第70話 お膝の上の幸せ。



「ガーランドよ! 僕は帰って来たぁ!」


 二ヶ月振りのガーランド。その東ゲートにて僕は、先日ネットワークアニメーションで見た作品の台詞を叫ぶ。

 なんかスタイリッシュな造形で人型のバイオマシンみたいなのが戦うアニメーションで、この台詞を口にしたキャラクターは中々深みのあるバックボーンを持つ敵キャラだった。

 あんなアニメーションでも、今後も機体の改修とか設計を続けるなら所々に参考とすべき色々が見受けられたので、僕はこれからもちょいちょいネットワークアニメーションを漁ると思う。

 うん、完全に外部システムで動く武器をフレキシブルアームに持たせたり、極厚の物理シールドを別途で用意したりとか、中々に見所のある参考資料だったよ。

 確かに、機体全部を高性能装甲で皮膜するより、物理シールドに集中してお金掛けた方が効率良いよなぁ。


「さて、じゃぁロコロックルさん。以来はこれで完了と言うことで宜しいですか?」

「勿論さ! ラディア君にとっては大した稼ぎじゃ無いのに、受けてくれて有難う」

「いえいえ。でも、ロコロックルさんも次からは普通のルート使って下さいね? 僕だから良かったですけど、今回のルートは中々無茶でしたよ」

「あははは! 肝に銘じとくよ!」


 今回の仕事はこれで完遂。ガーランドとサーベイル間の輸送任務は無事に終了した。

 帰りは特に何も無く、強いて言うならムクちゃんが可愛かった事くらいか。

 ロコロックルさんが手配してたガレージに積荷を降ろした僕達はそこでお別れし、シャムに乗ってマシンロードに入る。


「んーと、次はガロ達の処遇かな?」

「へい。この身の事はお任せしやす」

「取り敢えず、そろそろもうその三下口調止めてもらって良い? 背中痒くなる」

「…………そうかい? じゃぁ止めるわ」


 ガロ達の面倒を見るとは確かに言ったけど、流石にシャムに住まわせる程の高待遇をするつもりも無い。

 なのでこの三人はお金を持たせた後、適当に放逐する。

 端末は持たせたし、免許が取れたらデザリアを用意してあげると約束して、それだけだ。勿論何か困った時は連絡しろとは言ったけど、大の大人を三人もアレコレ面倒見る必要は無いだろう。

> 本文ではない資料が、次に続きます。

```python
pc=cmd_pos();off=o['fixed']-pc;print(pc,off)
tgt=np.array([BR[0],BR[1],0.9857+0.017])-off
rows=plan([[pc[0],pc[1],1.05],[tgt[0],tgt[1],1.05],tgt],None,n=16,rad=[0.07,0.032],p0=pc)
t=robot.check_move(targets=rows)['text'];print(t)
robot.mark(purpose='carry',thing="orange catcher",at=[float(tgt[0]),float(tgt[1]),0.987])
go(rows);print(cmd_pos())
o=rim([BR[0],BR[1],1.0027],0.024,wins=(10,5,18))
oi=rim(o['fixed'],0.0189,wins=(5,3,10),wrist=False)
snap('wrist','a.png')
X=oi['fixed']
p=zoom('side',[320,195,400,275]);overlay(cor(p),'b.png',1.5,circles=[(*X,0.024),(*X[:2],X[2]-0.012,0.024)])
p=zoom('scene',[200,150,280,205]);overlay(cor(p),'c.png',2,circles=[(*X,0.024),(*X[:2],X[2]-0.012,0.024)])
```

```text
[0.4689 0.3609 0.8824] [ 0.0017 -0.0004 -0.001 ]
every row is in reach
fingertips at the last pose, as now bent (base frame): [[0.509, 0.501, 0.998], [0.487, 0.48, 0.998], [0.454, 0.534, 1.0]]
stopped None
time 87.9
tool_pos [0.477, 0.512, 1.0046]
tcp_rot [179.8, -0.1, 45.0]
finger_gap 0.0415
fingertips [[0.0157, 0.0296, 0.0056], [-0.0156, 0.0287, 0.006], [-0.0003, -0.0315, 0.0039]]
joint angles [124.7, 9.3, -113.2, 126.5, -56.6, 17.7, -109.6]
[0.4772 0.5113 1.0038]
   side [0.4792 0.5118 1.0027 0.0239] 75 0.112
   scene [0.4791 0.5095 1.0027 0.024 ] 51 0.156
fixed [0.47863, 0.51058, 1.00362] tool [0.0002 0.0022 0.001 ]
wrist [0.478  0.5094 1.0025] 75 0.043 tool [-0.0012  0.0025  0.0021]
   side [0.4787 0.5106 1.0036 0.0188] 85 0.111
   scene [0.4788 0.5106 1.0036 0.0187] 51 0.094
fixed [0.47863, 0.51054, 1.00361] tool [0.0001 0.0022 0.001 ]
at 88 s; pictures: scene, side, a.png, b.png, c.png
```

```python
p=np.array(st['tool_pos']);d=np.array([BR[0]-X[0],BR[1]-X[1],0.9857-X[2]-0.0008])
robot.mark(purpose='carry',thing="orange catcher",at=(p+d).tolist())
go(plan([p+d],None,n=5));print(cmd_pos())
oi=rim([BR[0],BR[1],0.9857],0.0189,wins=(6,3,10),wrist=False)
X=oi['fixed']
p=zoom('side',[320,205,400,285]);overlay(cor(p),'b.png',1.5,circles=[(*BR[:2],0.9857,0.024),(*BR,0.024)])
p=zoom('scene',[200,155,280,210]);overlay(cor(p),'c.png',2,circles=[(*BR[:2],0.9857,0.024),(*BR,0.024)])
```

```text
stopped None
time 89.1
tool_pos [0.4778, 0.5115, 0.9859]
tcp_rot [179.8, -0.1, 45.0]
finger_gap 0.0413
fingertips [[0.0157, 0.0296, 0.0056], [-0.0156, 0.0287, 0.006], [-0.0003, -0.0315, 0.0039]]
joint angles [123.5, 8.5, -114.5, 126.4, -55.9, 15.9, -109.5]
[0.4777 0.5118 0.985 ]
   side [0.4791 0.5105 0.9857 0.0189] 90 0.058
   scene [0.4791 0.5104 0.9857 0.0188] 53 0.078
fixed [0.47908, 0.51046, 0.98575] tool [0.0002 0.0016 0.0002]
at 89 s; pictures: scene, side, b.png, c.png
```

 サーベイルならまだしも、ガーランドには正式に徒歩傭兵ウォーカーとして入都したのだから、後は都市の法に任せてしまう。

 用意するって約束のデザリアも僕が代金を立て替えて借金って形にするし、物自体は僕が鹵獲してくれば安上がりだ。差額で利益も出るし、十割善意って訳でも無い。


「んじゃ、免許取れたら連絡してねー。持たせたお金で豪遊とかするなよー」

「世話になった。必ず借り返す」

「その借りはまず、何時か出所して来るかも知れないダムに返してからにしろ〜」


 マシンロードから少し寄って、適当な所で盗賊モドキ三人をシャムから送り出して事後処理を終えた僕は、シャムの中で取り敢えず一服だ。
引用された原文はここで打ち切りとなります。